Malcolm Turnbull’s Describes Drug-Testing Welfare Recipients as “Act of Love”
Australia’s 2017 Federal Budget is proving controversial—not because it’s ridiculous, which is what we’re used to in America, but because it embraces a modicum of common sense.
At issue: the budget includes a provision to drug-test at-risk welfare recipients, and if they fail, they will need to comply with an income management scheme to ensure that government money isn’t spent on drugs.
This program would be tested in a few locations, before being expanded nation-wide.
On its face, it sounds reasonable: government money shouldn’t be used to feed people’s drug habits.
But activist groups have slammed the scheme, saying that it discriminates against the poor and ethnic minorities.
The leader of the Green Party, Richard Di Natale, went so far as to describe it as a “violation of human rights.”
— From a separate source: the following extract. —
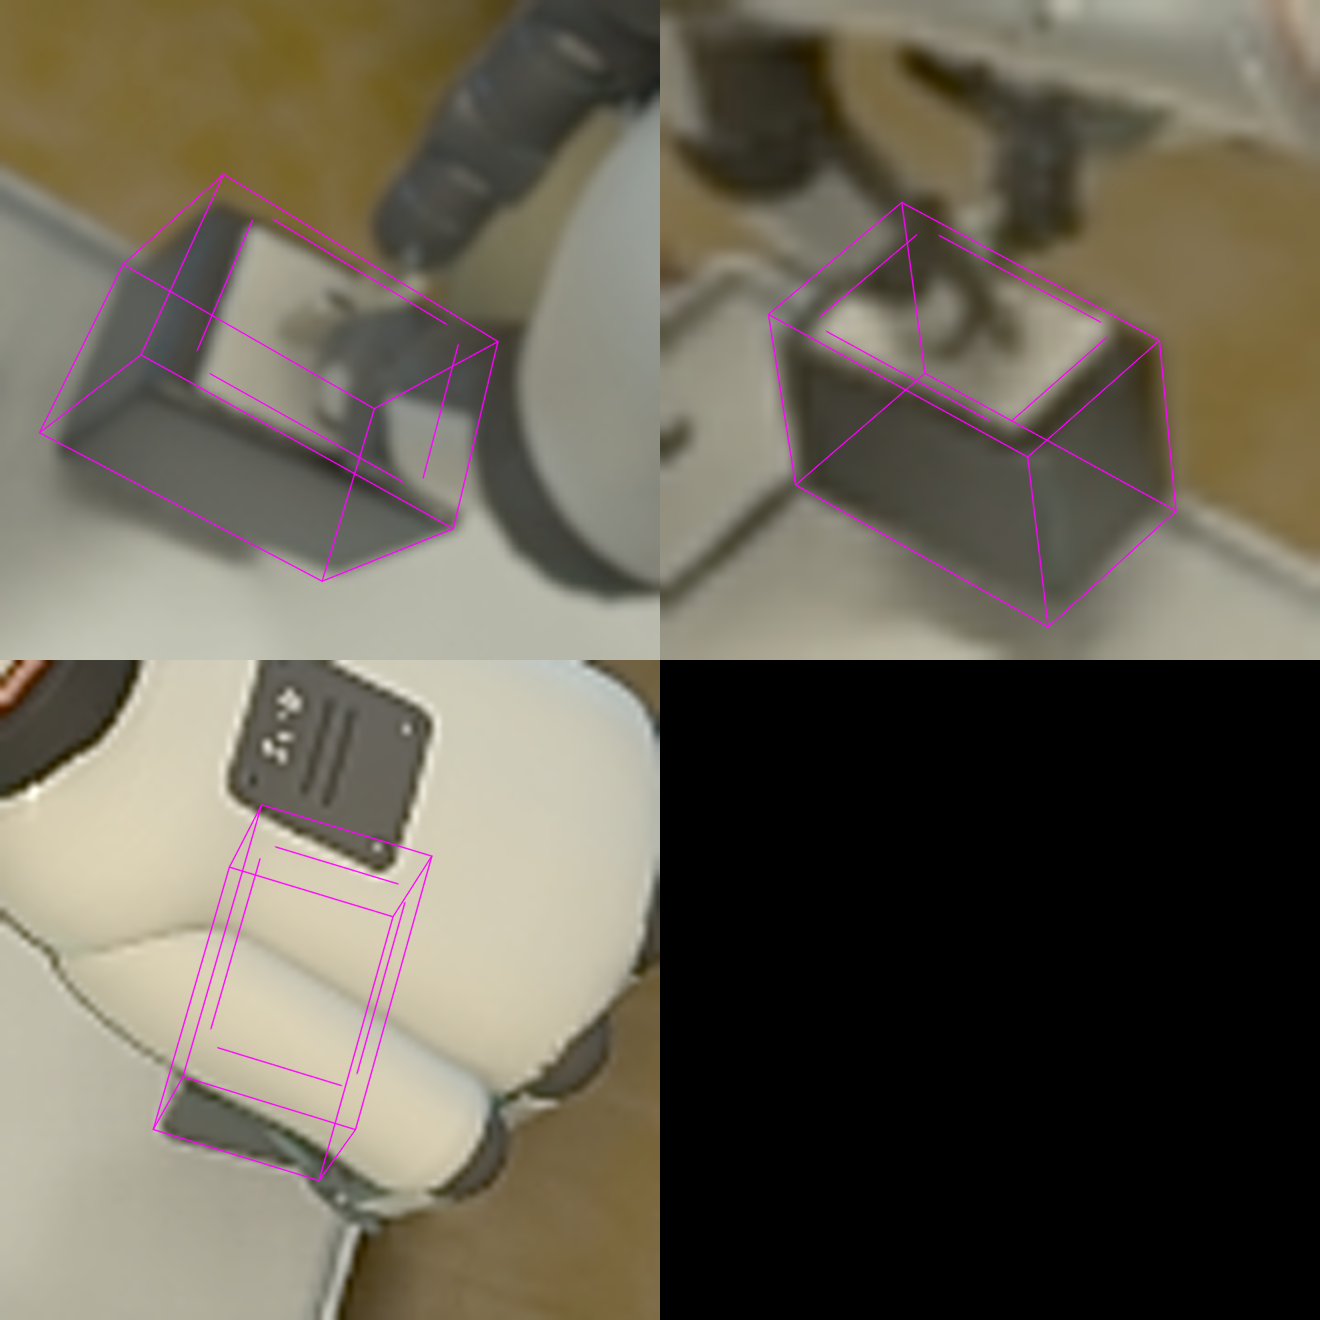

Of course, it doesn’t, and it isn’t
It discriminates against drug addicts: if you don’t do drugs, then this law won’t effect you.
Simple.
And of course, there is no “human right” to use government handouts to buy coke or meth—at least no legally recognized right.
Australia’s Prime Minister Malcolm Turnbull defended the policy, saying that it’s motivated by love and commitment to support vulnerable Australians.
Turnbull said that it’s “a policy based on love.”
He went on to say:
I think it is pretty obvious that welfare money should not be used to buy drugs… If you love someone who is addicted to drugs, if you love someone whose life is destroyed by drugs, don’t you want to get them off drugs?
Time will tell if Australians feel the same way.
Either way Americans should watch the success, or failure, of this program carefully: it could serve as a viable model for dealing with our own drug problems.